Sunday, November 2, 2008

Sucking the romance out of wine

Okay, so I realized my last post had nothing to do with wine.

Then next, I realized, I wrote it because it was what I felt, something real, and it has been so long since I felt anything real about wine.

I, along with the prevailing economic situation, have sucked all romance out of wine.

What is there left in wine if there is no romance?

Not much. Just another commodity item, one whose price tag is $10 vs the harder to sell one that is $50, and then the really hard to sell one that is close to $100. Great.

What is it, when restaurants tell you they are hanging on by a thread, worried, anxious, not seeing any changes, hoping things will get better? It is something, but it is not about wine.

There was a time that the mere mention of Agrapart Non-vintage 7 cru would bring tears to my eyes because I've actually been to the estate and saw how this delicious beverage was made, tasted the grape juice that it came from, saw the men around the hand-press actually press down with their muscles and their backs until all the juice ran down... tasted the base wine, saw the vineyards, the horse that plows ("Venus"), tasted the bubbles and the vintage stuff that the proprietor only opens for special guests.

Wow, that time is today.

5 comments:

Samantha Dugan said...

Nancy,
This post is hard for me to comment on....first of all the thought of you losing your passion for wine breaks my heart. As someone that has sat across the table from you sharing and discussing a glass of wine that is so fucking amazing that we can not stop smelling it...sitting there looking back and forth at each other, feeling like we were doing something almost naughty because we took so much pleasure in it....that is romance.

It has got to be so hard to be out there trying to sell wine right now and it is a very different thing that what we do at the store....you are walking in to a restaurant or retailer and trying to move units, at the store people are coming to see you to help them buy something....they come to buy something so in that way what we do is easier, (I hate to admit that because I once got very pissed off at Michael Sullivan for making a comment like that....but he was right in a way).

It must be very deflating to hear all the "we have been so slow" stories when you are trying to sell your beloved Rieslings...I mean how many times can you hear no before you stop being excited and when sales are slow it shows in your pocket so you have to work even harder to push product and move units...not sell your beautiful wines...changes the way you see them a bit I bet.

Your Agrapart story shows that your love of wine is still very much alive....any time you want to sit across the table and share a glass of wine, I'm there girlie!

Nancy Deprez said...

Awww, Sam, thank you for the beautiful comment.

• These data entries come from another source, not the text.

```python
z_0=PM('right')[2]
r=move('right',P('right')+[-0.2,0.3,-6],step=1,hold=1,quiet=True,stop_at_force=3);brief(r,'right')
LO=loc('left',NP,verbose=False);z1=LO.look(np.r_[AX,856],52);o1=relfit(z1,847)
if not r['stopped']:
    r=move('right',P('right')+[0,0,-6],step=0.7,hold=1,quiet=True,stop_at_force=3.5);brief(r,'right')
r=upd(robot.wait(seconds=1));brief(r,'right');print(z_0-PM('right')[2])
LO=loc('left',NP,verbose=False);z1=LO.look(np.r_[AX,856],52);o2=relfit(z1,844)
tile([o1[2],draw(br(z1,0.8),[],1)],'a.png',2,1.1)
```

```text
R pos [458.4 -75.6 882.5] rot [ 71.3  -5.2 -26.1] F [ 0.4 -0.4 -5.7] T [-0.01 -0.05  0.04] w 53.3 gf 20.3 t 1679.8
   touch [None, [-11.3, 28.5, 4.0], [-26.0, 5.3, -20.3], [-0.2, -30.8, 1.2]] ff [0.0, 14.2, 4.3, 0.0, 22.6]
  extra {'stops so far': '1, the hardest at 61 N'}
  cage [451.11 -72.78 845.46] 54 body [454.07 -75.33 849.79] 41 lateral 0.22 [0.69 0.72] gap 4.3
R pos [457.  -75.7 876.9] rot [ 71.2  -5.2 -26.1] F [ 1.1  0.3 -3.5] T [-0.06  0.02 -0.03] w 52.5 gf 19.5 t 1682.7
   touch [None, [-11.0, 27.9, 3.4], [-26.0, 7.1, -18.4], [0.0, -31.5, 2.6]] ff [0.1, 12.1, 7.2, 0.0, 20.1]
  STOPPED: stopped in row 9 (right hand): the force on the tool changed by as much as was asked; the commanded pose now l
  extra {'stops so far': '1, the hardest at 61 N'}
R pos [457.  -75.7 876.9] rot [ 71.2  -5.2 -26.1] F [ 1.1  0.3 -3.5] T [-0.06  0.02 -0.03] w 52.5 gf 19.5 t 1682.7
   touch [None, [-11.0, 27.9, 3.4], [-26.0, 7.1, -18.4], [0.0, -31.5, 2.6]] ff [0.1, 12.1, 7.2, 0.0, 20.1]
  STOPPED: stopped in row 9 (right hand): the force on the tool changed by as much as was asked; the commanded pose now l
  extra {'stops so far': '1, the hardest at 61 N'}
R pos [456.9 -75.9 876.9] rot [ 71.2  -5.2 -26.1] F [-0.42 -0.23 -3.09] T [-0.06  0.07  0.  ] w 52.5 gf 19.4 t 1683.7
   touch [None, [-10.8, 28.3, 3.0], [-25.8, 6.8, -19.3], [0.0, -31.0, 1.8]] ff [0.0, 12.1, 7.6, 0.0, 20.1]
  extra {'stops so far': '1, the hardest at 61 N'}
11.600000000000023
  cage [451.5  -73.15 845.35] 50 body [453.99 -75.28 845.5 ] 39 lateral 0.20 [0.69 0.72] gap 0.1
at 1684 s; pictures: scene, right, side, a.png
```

First of all, I'm not really losing my passion for wine, but it is true that it has not been activated for a long time.

Funny thing is this morning I got all choked up reading Sharon's Wine Blog (see her blog link on the left here) where a few posts from her most current one, she talks about drinking non-vintage Agrapart 7 cru. Then later, I read Randy's article on going through Champagne and he also talks about going to Agrapart. Funny and coincidental.

Problem is that the business of selling wine is unromantic, and takes the romanticism out of wine. I'll have to find a way to resolve that.

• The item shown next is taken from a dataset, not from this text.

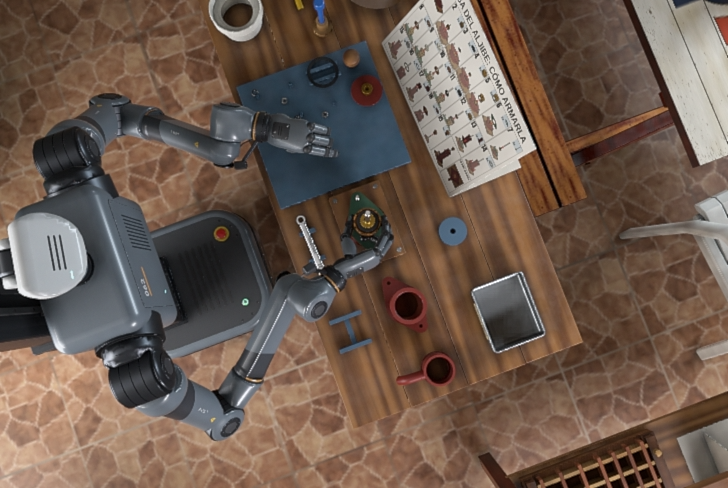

Thank you for the offer to get together and drink some wine together. That sounds awesome! I'll have to take you up on that soon.

Nancy Deprez said...

I guess another reason for the post is that the economy has really made it so that people are looking at the price tag so much more than the wine. Like who cares what wine it is as long as it is $10 or less. This is not romantic! But very real and practical and a sign of the times. Sigh.

I'm preaching to the choir, but let me just say there is no joy in having people choose a wine over another because it costs half as much as another one. This is not why any of us went into the wine business, to move units of the cheapest, easiest, most bulk form of product.

vickibarkley said...

But, that $10 bottle of wine has its place, and (as she reaches for another sip of the Mosel River 9.99 Riesling), can give lots of simple pleasure on a Monday evening, with papers to grade. Of course, I'd love to be drinking something more profound, more serious, more, oh, decadent. The little bottle of wine that sits quietly in the door of the fridge, drunk glass by glass over the course of a couple of days, is a beautiful thing, though, and life wouldn't be as rich without it.